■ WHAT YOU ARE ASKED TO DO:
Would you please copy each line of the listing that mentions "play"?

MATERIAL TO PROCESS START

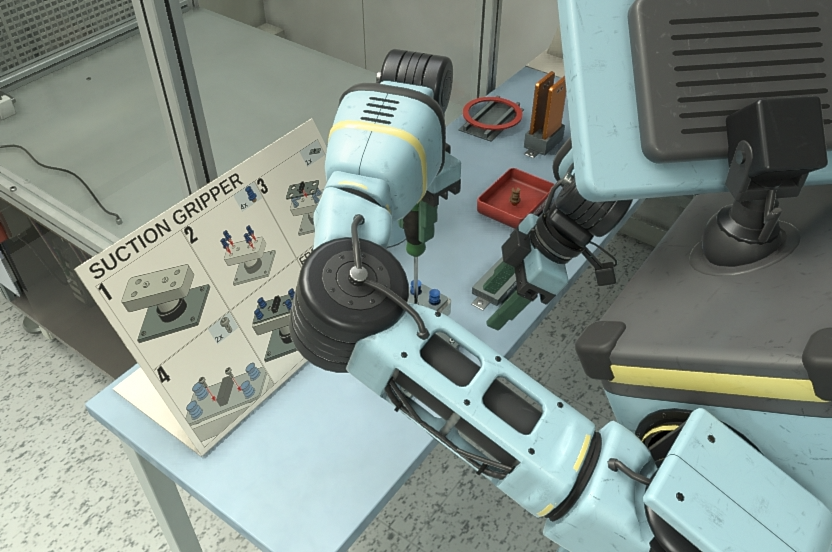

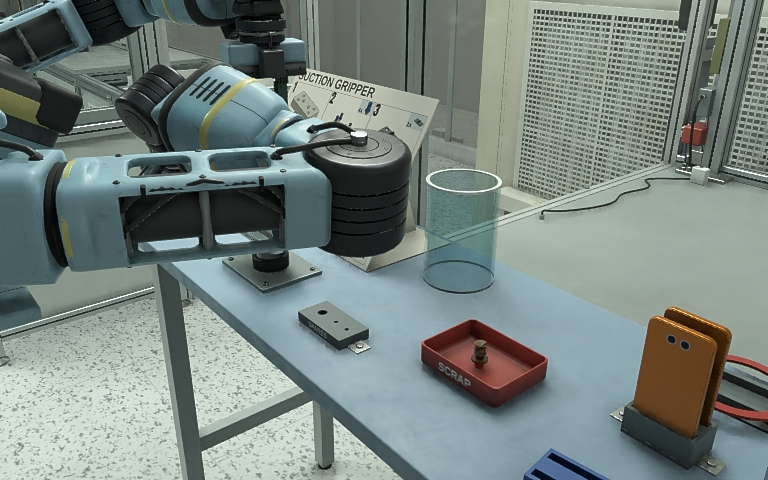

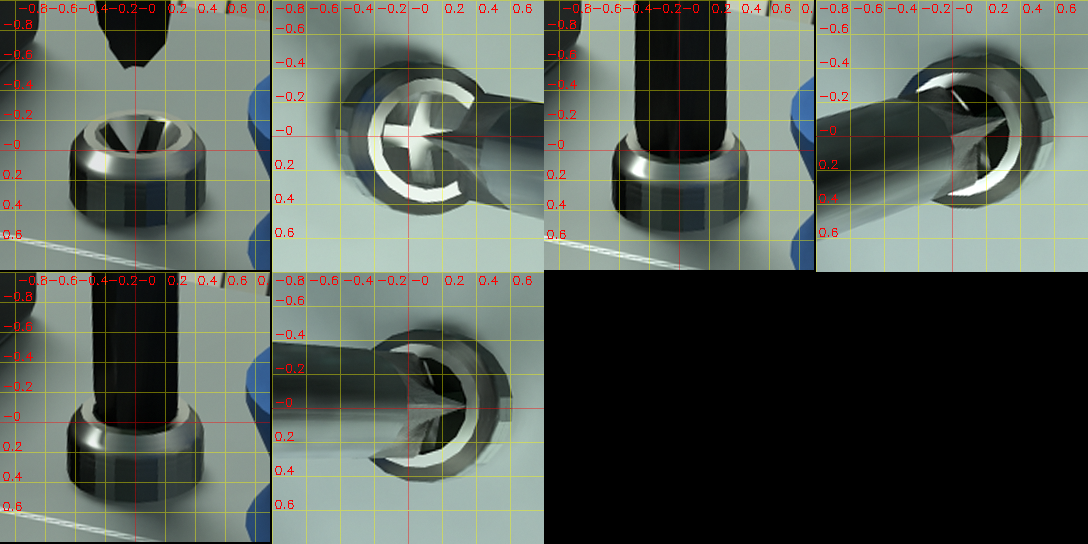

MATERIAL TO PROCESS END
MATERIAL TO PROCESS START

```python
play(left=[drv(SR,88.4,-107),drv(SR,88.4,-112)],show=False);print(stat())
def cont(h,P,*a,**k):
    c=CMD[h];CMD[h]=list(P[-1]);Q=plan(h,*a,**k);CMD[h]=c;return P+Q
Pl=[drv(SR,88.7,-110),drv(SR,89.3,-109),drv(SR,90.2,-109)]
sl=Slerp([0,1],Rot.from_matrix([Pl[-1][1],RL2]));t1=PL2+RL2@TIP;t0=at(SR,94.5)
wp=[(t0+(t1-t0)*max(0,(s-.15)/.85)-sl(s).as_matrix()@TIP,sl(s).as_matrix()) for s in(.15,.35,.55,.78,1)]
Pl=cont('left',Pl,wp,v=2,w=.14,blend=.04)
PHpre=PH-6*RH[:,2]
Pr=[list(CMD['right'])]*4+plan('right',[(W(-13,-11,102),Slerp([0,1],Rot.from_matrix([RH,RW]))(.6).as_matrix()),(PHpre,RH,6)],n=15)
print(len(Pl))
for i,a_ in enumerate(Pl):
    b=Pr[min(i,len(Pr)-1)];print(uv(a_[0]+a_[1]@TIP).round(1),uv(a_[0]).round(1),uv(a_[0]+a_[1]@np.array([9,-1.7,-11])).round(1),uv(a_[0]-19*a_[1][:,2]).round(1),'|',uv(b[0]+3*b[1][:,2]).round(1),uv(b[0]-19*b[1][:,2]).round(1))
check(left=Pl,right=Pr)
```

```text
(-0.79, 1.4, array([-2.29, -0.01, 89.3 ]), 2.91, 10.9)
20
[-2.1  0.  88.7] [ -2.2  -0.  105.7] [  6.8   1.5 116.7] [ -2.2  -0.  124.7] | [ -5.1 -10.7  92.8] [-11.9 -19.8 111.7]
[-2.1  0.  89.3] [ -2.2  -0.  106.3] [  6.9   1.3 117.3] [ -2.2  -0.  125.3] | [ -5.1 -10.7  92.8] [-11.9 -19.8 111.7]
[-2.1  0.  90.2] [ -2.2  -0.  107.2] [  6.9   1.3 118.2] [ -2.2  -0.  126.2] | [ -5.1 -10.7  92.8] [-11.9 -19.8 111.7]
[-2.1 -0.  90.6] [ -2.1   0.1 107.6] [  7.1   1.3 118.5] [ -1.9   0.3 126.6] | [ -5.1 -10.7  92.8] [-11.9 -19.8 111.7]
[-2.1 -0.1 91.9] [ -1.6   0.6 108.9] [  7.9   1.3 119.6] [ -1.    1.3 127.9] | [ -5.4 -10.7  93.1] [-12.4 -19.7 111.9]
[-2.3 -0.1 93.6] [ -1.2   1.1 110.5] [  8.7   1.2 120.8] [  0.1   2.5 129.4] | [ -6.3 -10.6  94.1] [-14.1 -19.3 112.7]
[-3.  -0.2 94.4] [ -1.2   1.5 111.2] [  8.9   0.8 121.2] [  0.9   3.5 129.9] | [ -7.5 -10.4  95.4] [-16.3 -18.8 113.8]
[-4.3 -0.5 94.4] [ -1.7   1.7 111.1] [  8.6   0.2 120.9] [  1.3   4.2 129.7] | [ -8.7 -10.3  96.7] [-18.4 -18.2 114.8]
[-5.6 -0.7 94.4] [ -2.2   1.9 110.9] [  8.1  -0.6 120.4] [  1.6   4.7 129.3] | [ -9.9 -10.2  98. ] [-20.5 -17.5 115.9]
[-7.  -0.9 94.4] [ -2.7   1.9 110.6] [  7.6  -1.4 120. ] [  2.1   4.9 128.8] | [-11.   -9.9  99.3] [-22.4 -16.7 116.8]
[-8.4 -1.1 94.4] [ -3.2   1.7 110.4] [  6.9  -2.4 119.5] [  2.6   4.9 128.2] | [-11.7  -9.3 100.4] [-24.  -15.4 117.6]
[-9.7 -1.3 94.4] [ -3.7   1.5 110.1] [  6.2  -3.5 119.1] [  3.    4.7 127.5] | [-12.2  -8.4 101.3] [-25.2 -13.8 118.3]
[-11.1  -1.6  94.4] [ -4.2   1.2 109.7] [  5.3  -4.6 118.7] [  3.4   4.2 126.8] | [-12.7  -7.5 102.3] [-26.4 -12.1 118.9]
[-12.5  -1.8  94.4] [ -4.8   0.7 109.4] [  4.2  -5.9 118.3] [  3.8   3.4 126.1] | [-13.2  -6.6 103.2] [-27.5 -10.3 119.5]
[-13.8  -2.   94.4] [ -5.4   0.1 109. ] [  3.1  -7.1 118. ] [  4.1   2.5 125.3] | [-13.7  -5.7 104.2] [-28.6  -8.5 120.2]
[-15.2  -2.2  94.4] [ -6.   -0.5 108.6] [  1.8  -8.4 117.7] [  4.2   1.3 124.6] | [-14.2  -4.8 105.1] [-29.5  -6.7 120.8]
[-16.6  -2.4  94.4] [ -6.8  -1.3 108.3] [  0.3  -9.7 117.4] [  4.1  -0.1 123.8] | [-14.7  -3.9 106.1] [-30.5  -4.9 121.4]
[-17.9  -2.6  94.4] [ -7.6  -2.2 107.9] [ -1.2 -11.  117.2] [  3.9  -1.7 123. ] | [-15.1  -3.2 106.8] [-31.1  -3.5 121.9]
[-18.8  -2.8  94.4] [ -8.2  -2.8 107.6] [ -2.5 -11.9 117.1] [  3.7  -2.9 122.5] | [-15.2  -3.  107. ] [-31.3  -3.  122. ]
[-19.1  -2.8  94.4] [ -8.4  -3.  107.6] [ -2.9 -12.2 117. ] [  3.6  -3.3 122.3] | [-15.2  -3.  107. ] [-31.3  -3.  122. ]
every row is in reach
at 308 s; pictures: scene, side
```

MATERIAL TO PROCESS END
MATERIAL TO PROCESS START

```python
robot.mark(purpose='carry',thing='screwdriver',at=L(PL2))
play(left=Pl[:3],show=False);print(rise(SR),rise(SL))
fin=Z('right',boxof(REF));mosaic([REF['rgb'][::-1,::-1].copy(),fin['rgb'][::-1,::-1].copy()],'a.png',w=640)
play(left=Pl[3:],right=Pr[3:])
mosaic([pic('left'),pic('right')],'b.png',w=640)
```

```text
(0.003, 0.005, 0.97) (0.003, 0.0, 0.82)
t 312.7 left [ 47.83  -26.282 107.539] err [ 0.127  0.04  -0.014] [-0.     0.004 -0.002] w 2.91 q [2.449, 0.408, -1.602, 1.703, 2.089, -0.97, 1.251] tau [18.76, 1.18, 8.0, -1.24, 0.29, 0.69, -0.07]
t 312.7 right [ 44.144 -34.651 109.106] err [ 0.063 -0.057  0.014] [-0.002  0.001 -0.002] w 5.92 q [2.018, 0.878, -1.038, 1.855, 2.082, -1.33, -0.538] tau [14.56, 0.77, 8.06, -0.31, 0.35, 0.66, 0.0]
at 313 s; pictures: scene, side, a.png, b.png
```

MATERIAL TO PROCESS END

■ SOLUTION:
play(left=[drv(SR,88.4,-107),drv(SR,88.4,-112)],show=False);print(stat())
play(left=Pl[:3],show=False);print(rise(SR),rise(SL))
play(left=Pl[3:],right=Pr[3:])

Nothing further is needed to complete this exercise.